Г. Достоевский в первом же своем произведении явился замечательным деятелем того направления, которое назвал я по преимуществу гуманическим. В «Бедных людях», написанных под свежим влиянием лучших сторон Гоголя и наиболее жизненных идей Белинского, г. Достоевский со всею энергией и свежестью молодого таланта принялся за анализ поразивших его аномалий нашей бедной действительности и в этом анализе умел выразить свой высоко гуманный идеал. Идеал этот не принадлежал ему исключительно и не им внесен в русскую литературу. В виде сентенций о том, как «самый презренный и даже преступный человек есть тем не менее брат наш» и т. п., – гуманический идеал проявлялся еще в нашей литературе конца прошлого столетия вследствие распространения у нас в то время идей и сочинений Руссо. Но эти привозные сентенции плохо тогда ладили с русской жизнью, и мало было людей, которые бы могли серьезно и глубоко ими проникнуться. Державин все воспевал ничтожество людей вообще и величие некоторых сановников в особенности; о правах же человеческих думал так мало, что умиленно восторгался тем, как ему —
И знать, и мыслить позволяют!..{14}
Про Карамзина, конечно, нечего и говорить: чтобы видеть, до какой степени сознание общих человеческих прав и интересов было ему чуждо, довольно перелистовать его «Письма русского путешественника», особенно из Франции.

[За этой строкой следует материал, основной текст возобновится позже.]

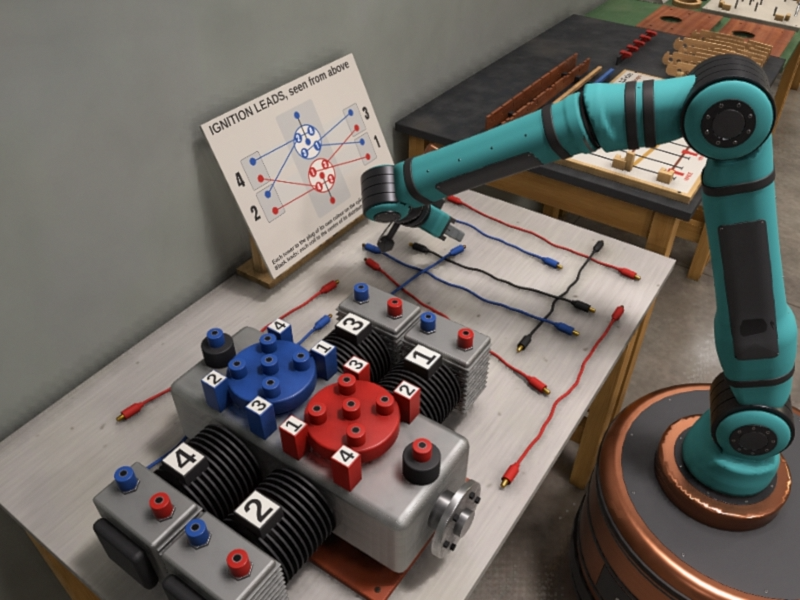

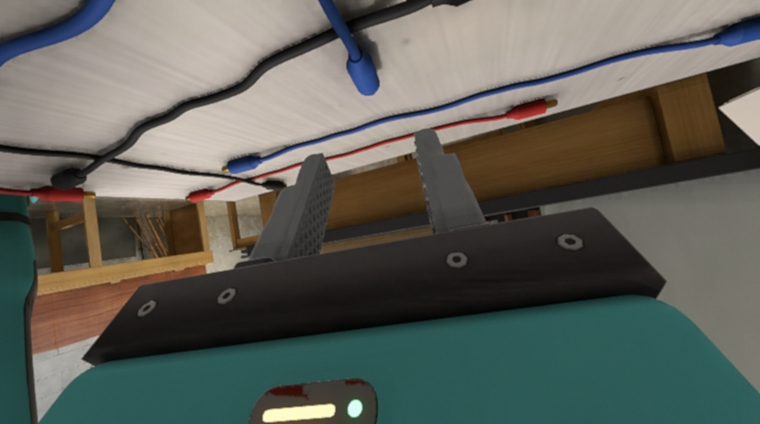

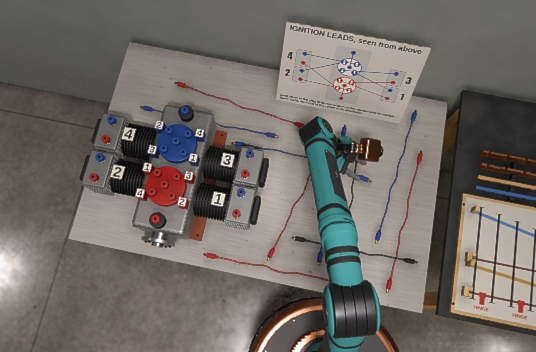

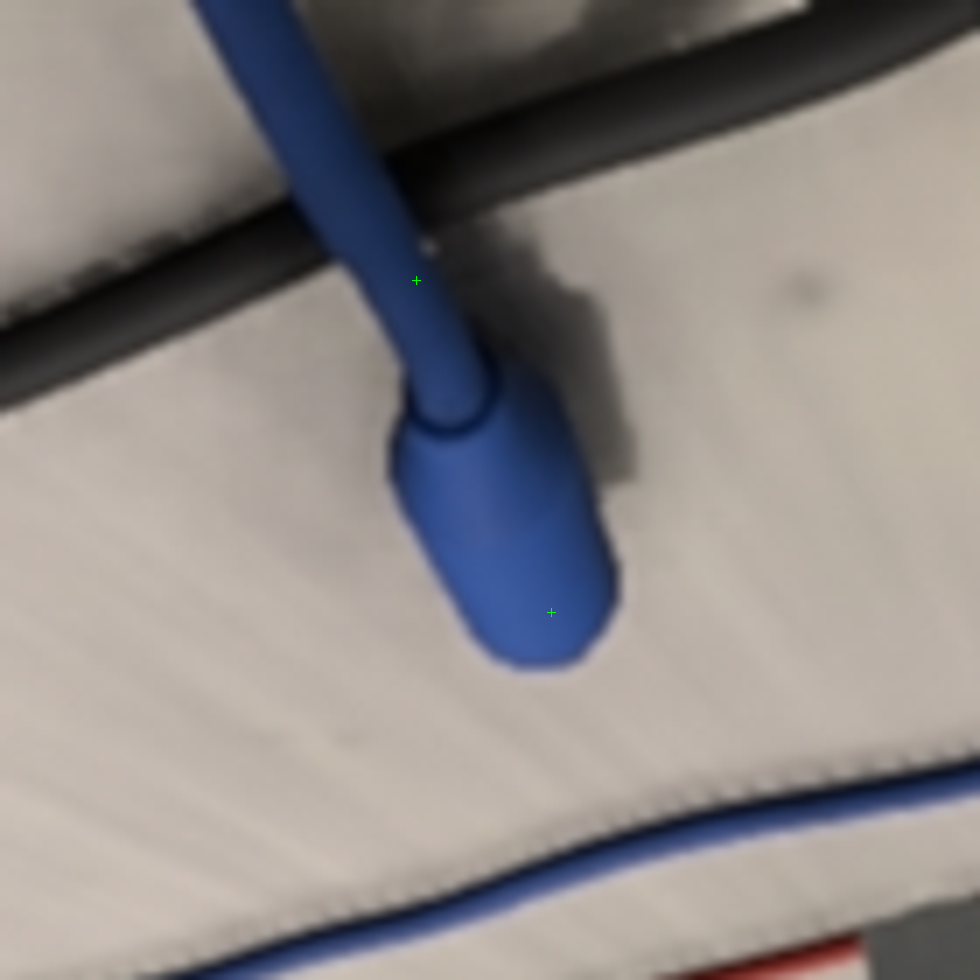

У Пушкина проявляется кое-где уважение к человеческой природе, к человеку, как человеку, но и то большею частию в эпикурейском смысле. Вообще же он был слишком мало серьезен, или, говоря словами эстетиков, слишком гармоничен в своей натуре для того, чтобы заниматься какими-нибудь аномалиями жизни. Он во всем видел только прекрасное и рисовал только поэтические стороны: прелесть роскошного пира, стройность колонн, идущих в битву, грандиозность падающей лавины, «благоухание словесного елея», пролившегося на него с какой-то «высоты духовной», и пр. и пр. Только Гоголь, да и то не вдруг, вносит в нашу литературу гуманический элемент: в «Старосветских помещиках» выразился он уже очень ясно, но, как видно, важность его не вполне оценил тогда сам Гоголь: по крайней мере «Ревизор» обработан в этом отношении довольно слабо, что и подало повод некоторым называть всю комедию фарсом и все лица – карикатурами. Но чем далее, тем сильнее выказывалась у Гоголя гуманическая сторона его таланта, и даже вопреки своей воле, в ожидании светлых и чистых идеалов, он все изображал своим могучим словом «бедность, да бедность, да несовершенство нашей жизни»{15}. По этому-то пути направился и г. Достоевский.